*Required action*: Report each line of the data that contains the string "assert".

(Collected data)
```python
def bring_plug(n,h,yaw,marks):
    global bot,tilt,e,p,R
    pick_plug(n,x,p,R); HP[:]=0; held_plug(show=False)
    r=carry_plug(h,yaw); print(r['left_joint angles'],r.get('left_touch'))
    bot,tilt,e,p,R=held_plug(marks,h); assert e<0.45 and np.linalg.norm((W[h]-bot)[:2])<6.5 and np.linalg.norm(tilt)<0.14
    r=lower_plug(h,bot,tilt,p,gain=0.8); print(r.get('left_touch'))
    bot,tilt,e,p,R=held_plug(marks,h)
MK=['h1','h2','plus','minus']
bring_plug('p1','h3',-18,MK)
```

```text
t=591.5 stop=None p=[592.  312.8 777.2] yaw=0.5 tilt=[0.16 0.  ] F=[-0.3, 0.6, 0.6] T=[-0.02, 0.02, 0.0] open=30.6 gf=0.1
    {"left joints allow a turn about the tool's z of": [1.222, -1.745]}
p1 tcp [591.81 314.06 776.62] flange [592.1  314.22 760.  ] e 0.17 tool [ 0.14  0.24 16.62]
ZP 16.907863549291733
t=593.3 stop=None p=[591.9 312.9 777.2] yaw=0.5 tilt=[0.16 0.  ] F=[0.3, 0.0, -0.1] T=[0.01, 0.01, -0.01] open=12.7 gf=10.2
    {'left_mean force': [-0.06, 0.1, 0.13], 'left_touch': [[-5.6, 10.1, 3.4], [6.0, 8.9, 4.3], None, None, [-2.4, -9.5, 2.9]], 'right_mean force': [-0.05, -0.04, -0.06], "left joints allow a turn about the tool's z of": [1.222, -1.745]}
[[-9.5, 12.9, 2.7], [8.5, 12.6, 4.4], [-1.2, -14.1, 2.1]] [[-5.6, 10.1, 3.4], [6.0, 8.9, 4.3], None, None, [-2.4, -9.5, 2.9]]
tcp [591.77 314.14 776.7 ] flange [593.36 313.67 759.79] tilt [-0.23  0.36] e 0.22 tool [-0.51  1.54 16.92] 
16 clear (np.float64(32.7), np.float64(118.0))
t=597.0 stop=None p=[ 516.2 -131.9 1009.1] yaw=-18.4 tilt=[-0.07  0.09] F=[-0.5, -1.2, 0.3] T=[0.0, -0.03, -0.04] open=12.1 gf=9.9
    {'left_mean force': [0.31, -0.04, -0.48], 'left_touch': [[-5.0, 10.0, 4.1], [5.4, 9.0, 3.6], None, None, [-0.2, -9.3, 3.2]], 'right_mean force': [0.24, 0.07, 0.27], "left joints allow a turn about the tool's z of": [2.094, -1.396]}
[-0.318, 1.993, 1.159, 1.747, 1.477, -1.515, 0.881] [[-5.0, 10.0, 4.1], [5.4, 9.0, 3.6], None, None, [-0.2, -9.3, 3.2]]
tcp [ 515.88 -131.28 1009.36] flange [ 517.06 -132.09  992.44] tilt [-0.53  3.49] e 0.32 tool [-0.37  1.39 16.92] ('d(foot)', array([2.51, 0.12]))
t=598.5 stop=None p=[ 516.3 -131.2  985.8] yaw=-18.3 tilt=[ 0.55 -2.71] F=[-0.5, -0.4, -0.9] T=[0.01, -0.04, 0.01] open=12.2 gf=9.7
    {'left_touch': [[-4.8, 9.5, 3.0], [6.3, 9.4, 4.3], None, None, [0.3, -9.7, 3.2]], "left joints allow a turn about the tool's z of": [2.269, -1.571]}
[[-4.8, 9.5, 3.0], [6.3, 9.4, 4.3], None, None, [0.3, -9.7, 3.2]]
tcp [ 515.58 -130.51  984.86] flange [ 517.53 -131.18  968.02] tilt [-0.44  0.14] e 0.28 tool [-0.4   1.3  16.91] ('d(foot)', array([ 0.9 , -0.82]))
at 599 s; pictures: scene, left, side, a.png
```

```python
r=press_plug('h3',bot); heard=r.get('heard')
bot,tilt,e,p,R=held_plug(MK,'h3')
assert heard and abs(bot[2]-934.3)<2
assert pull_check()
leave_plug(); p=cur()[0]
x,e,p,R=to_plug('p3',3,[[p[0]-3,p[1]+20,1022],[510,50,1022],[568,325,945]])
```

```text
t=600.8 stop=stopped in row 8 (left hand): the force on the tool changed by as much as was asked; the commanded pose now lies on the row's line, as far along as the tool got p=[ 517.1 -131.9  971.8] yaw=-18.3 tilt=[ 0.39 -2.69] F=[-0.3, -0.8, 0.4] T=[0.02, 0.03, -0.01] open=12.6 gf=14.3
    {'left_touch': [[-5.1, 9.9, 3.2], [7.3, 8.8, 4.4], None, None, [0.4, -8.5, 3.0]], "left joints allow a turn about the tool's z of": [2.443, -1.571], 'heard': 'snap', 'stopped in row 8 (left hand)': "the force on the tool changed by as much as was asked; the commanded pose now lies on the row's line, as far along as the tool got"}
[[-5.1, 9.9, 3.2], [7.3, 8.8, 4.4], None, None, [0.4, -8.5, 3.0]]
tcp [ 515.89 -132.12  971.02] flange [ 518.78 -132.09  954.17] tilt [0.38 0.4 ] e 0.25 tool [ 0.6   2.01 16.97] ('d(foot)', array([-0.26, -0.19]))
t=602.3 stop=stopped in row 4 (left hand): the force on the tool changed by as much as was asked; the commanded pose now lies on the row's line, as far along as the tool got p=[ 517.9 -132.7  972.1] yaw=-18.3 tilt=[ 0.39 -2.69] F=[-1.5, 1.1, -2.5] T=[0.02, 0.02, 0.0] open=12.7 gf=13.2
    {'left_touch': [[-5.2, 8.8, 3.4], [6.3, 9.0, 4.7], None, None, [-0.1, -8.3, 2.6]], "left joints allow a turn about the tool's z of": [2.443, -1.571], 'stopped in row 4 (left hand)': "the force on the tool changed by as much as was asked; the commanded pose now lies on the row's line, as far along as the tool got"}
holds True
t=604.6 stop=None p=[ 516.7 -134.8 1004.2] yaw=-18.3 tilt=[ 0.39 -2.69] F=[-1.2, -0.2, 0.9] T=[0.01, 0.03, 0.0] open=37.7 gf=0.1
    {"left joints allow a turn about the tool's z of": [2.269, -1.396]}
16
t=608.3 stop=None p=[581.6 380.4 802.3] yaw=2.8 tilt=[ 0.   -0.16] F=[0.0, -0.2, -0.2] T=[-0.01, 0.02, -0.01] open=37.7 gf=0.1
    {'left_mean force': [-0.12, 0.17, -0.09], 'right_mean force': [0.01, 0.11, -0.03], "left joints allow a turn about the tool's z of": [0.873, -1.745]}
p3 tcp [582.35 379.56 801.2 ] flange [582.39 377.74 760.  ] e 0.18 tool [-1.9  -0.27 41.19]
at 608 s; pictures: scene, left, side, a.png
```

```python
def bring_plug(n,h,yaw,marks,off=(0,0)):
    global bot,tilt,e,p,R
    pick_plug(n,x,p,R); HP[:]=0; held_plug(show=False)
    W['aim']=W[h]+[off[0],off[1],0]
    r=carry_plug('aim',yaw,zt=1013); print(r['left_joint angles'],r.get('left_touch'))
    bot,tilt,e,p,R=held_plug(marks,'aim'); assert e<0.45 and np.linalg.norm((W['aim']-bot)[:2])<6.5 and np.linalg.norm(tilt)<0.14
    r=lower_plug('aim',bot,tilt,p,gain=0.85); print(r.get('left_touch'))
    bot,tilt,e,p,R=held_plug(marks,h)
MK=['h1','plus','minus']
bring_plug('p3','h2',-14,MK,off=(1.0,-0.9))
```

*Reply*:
    bot,tilt,e,p,R=held_plug(marks,h); assert e<0.45 and np.linalg.norm((W[h]-bot)[:2])<6.5 and np.linalg.norm(tilt)<0.14
assert heard and abs(bot[2]-934.3)<2
assert pull_check()
    bot,tilt,e,p,R=held_plug(marks,'aim'); assert e<0.45 and np.linalg.norm((W['aim']-bot)[:2])<6.5 and np.linalg.norm(tilt)<0.14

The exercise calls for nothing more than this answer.